Уборщица сделала испуганно-понимающее лицо:
— А! Ну, ежели так…
— А что вас удивляет? Думаете, я сошел с ума? Говорю сам с собой, да? — с неоправданным напором спросил Ковард.
— Ну нет, что вы! — еще больше смутившись, замахала руками уборщица и попятилась к двери. — Пожалуйста, говорите, вы ж ученый, понятное дело.
— И что вам понятно? — не отступал Ковард.
— В каком деле?
— Вот вы говорите: «Понятное дело». Какое дело?
— Да я ничего такого не имею в виду. Просто сказала.
— А я смею вас заверить, что ничего «просто» не бывает. Вот вы моете полы и думаете, что вы их «просто моете». А на самом деле вы не моете полы, а вредите чистоте научных экспериментов!
Лицо Петровны залилось краской, и она в силу своего противоречивого характера, забыв о недавнем смущении, мгновенно разгневалась на столь неоправданное, по ее мнению, заявление и перешла в контратаку.
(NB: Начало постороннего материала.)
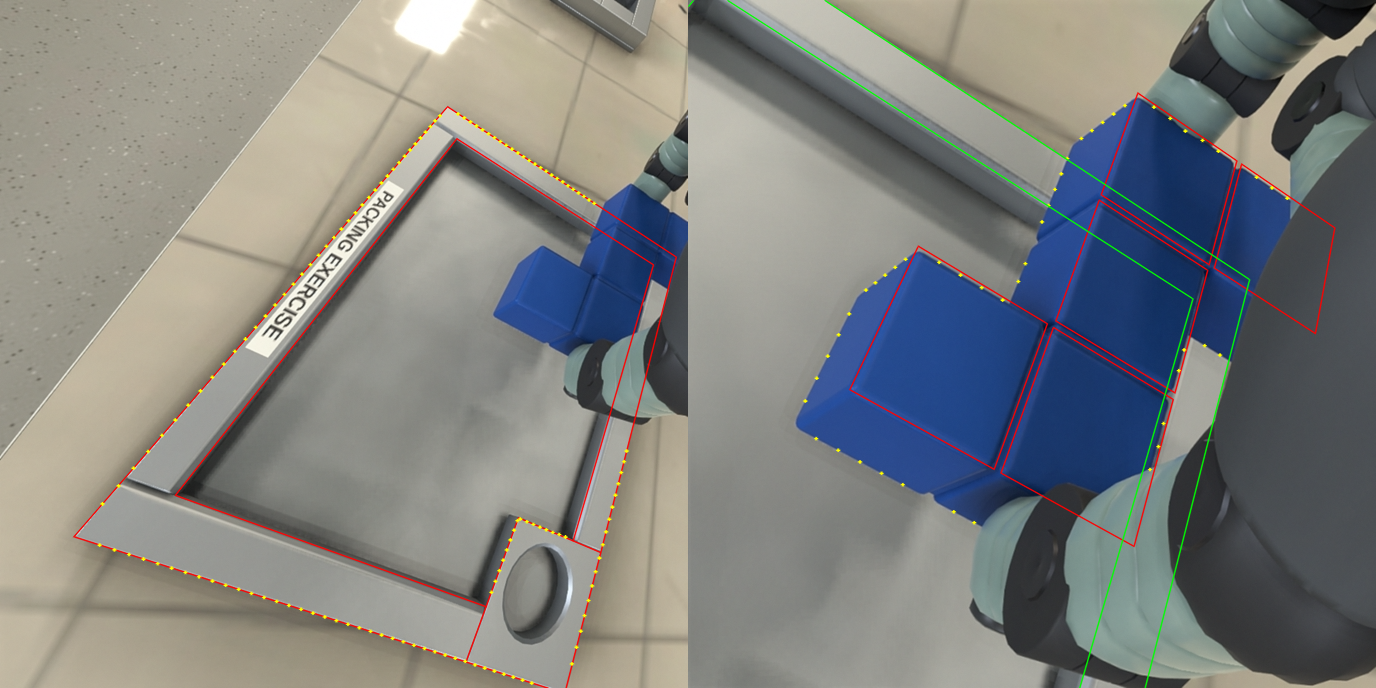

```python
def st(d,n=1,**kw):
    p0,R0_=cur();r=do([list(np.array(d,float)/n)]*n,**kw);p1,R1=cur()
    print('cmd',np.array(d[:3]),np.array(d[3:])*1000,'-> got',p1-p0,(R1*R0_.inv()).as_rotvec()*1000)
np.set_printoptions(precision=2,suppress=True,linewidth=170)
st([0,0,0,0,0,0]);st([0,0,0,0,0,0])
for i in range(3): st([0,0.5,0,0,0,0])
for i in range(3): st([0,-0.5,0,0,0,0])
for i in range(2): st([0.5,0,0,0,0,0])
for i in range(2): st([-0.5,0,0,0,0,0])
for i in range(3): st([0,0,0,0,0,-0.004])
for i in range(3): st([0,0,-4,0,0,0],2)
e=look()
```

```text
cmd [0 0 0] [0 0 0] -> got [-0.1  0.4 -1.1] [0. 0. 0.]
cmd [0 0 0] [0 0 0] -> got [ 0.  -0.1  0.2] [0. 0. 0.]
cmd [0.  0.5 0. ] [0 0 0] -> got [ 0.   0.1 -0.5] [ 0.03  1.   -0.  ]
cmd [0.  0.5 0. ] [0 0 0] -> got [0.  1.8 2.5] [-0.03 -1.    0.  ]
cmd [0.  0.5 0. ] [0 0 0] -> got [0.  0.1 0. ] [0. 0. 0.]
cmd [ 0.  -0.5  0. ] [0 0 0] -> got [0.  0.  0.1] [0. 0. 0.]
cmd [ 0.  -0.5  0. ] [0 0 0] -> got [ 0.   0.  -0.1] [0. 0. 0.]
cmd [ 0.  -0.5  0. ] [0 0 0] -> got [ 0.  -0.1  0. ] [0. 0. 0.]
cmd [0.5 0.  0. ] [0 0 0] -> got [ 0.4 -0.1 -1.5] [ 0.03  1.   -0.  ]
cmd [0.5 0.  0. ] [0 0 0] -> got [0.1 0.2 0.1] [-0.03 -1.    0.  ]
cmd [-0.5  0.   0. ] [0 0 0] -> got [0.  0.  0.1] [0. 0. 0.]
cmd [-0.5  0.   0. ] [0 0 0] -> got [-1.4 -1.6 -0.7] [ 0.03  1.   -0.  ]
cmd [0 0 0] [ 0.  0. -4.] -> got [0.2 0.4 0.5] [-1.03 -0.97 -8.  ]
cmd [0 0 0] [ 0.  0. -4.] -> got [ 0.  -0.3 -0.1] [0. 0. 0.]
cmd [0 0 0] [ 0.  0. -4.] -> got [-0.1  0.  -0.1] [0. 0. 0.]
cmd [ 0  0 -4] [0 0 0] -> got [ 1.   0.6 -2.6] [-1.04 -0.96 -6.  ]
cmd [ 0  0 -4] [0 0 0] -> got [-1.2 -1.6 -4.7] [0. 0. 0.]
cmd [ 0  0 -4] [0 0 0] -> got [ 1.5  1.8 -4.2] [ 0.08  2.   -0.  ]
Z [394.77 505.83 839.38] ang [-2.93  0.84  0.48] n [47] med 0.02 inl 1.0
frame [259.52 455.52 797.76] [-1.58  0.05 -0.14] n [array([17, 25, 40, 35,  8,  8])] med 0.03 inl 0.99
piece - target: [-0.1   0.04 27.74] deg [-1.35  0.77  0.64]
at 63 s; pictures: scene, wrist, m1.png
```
Женщина воинственно сделала шаг навстречу обидчику и, повысив голос, возмущенно спросила:
— Это чем же я врежу вашей чистоте?
— А вот этим! — напора в голосе Коварда поубавилось, но он, решительно выставив палец, указал на половую тряпку, которую Петровна держала в руках. — Это инкубатор вредных микроорганизмов! Вы думаете, что налили в ведро какой-то вонючей гадости и решили проблему? Нет! Вы ее усугубили! А в биологической лаборатории должна быть чистота, близкая к стерильности.
— Да какая ж может быть стерильность? — возмутилась Петровна и, намотав тряпку на швабру, начала мусолить полы. — Сами то чаи гоняете, то бутерброды крошите, то окна открываете — пылюку напускаете! А человек прибирает за вами все это, блюдет порядок, так вы его обидеть норовите. Интеллигенция!
По лаборатории разнесся резкий запах французского сыра, и Ковард, поняв, что схватка с пролетариатом бессмысленна, поспешил покинуть помещение.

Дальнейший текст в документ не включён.